The key turns in the ignition and the pickup explodes with sound as a battery of amps ramrods enough juice into the night to fry the carbon off the engine. Another week survived, seven days endured, for this: Saturday night, party night, cruising night.
The eight pickup trucks are lined up at parade rest, side by side in the shopping center parking lot, tailgates toward Bristol Street, noses toward Edinger Avenue, wiped clean one last time, tires Armor-Alled on the spot.
Saturday night, party night, cruising night, time to put the trucks on display, ride up and down the streets of Santa Ana, look for the promised parties. Those with jobs and those without, kids on summer vacation and young men with jobs too tough and pay too low, singles looking for dates and unmarried fathers on a night out, a minority who belong to gangs and a majority indifferent or hostile to the gangs.

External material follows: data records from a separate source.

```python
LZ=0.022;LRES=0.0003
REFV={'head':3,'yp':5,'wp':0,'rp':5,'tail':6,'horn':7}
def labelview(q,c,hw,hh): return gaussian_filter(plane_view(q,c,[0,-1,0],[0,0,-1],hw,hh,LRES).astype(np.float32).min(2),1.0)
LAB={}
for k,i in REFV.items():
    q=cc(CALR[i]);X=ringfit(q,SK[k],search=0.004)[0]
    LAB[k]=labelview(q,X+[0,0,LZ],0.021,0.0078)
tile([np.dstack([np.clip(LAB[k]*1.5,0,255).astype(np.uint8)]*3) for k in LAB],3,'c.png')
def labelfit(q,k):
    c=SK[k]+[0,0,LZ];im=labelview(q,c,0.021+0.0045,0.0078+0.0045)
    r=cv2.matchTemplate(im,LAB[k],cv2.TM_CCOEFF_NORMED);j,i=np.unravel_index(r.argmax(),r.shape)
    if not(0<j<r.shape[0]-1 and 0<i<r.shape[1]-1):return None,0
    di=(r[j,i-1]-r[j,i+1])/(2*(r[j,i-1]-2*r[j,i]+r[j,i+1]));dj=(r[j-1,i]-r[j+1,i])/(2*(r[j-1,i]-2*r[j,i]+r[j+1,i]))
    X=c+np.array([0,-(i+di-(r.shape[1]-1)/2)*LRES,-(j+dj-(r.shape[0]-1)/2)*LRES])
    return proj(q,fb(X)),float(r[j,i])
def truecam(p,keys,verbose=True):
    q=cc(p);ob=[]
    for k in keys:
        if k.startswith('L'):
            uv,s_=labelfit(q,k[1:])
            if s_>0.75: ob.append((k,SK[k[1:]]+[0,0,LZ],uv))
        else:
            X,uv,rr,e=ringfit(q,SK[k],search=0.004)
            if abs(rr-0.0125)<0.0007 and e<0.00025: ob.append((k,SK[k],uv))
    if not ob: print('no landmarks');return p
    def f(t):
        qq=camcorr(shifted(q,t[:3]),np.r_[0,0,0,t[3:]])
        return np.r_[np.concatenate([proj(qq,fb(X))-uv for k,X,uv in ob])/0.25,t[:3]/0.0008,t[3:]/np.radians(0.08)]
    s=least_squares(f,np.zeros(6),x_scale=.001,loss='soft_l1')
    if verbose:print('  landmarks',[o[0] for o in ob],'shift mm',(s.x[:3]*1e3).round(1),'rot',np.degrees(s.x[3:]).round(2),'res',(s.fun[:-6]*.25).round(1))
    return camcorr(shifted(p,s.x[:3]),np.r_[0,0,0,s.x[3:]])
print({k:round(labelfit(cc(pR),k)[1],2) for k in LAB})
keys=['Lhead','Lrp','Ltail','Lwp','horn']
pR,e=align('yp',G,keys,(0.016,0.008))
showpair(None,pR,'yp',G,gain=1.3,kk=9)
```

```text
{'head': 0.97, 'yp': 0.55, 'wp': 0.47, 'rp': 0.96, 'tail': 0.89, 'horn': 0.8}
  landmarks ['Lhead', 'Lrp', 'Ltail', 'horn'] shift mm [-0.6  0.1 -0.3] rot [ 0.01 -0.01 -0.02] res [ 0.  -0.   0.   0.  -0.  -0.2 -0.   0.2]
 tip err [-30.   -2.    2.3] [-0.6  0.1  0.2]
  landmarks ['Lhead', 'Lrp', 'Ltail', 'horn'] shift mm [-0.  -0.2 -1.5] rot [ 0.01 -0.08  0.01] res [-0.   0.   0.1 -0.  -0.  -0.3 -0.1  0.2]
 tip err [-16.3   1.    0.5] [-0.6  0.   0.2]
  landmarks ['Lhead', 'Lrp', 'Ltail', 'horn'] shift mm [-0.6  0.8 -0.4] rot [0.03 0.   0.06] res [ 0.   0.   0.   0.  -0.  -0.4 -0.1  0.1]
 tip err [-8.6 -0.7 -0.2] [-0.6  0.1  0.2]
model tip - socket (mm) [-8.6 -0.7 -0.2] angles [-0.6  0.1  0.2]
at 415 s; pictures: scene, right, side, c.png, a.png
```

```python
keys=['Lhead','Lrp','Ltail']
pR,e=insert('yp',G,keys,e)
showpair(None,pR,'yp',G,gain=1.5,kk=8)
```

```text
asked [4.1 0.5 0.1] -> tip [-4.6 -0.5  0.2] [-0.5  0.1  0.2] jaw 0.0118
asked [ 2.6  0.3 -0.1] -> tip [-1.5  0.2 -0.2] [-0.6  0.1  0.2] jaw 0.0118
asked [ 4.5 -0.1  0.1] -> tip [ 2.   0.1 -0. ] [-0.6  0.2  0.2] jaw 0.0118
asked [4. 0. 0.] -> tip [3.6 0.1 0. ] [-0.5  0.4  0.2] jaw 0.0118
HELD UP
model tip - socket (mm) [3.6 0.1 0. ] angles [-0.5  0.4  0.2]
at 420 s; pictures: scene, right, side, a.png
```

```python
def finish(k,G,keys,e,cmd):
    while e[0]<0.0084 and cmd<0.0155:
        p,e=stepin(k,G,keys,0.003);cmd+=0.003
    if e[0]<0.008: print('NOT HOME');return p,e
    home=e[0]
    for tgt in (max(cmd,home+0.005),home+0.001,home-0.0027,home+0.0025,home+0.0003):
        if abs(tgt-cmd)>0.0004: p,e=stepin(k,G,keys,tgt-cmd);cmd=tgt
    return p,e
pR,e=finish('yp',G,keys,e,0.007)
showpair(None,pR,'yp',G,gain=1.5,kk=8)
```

Summer in the city, in the barrio.
The teen-agers of the various beach communities can while away their hours on sandy shores next to the Pacific Ocean while the youngsters of most of the inland areas have more money and more options than the teen-agers of Santa Ana--particularly the Latinos in Santa Ana, especially the Latinos in the barrios of Santa Ana.
The Jerome Pool in Santa Ana is popular in the long, hot summer, but it's closed Mondays, Wednesdays and Fridays. And on Tuesdays and Thursdays, it's open only from 2 to 4 p.m.
Memorial Pool in Santa Ana is popular too, in fact the most popular of the city's four pools. But a major renovation of the pool did not start until mid-April. Once, it was thought that the pool could reopen July 16. Now the city figures that maybe it can open July 30. Much of the summer will be over then.
The Boys Club, YMCA and Salvation Army run summer programs in Santa Ana, but most of their participants are 12 or younger. The older youngsters don't want to hang around with the younger ones.
Governments and private businesses have summer job programs, but not all the teen-agers who want jobs get them.
Santa Ana teen-agers say their parents worry about them during the summer. So do the police.
Lt. Robert Chavez of the Santa Ana Police Department says there is a "natural tendency" for young people without jobs, camps or some program to "congregate and sometimes get into trouble."
Tom Wright, the Orange County Probation Department supervisor of the gang violence suppression unit, says gang activity increases in the summer. Years ago, he said, "summer was just kind of the lull" for gang depredations. "Now it starts picking up as school ends, and it gets hot all summer long. . . . And mainly it's because these guys don't work, don't want to work or can't get a job and they're just out there."
For those without work, time can hang heavy.
"Yeah, I get bored," says Nellie Vasquez, 16. The previous day she got out of bed at 10, went to Lake Perris with friends and was back to her Santa Ana home by 3:30. At night, "I partied" and got home at 1:30. She does not understand the word "curfew," but when her friends explain, she shrugs that her mother prefers that she be home by 1 a.m.
No matter how boring the summer, vacation beats school, she says. Ahead of her lie weeks of "visiting my boyfriend, going to the beach, kicking back with my home girls."
Patti Hinojosa is 14 and a ninth-grader. She waits with Vasquez in the parking lot, eyeing the pickup truck club members and wondering what this Saturday night will bring.
"I love everything about summer," says Hinojosa, a bubbly teen-ager with sparkling eyes. Yesterday brought the trip to Lake Perris. Monday will bring a trip to the Orange County Jail to visit a friend behind bars.
Jose (Eddie) Gomez is in the parking lot too. He has come with a pickup truck club member specifically to cruise. Gomez is 19 and either unemployed or on summer vacation, depending on whether he returns in September to the school where he dropped out in February, four months shy of graduation.
Gomez's brother is in a San Francisco-area prison whose name he can't remember, one year into an eight-year sentence for "everything; you name it, he did it." Gomez's mother has sent his brother a television for his cell, so he figures at least the brother isn't too bored.
Gomez himself tries to steer clear of the law. "I can't afford to get in trouble, I've got a 17-month-old baby," he explains. He lives separately from his child's mother because "we're having some problems right now."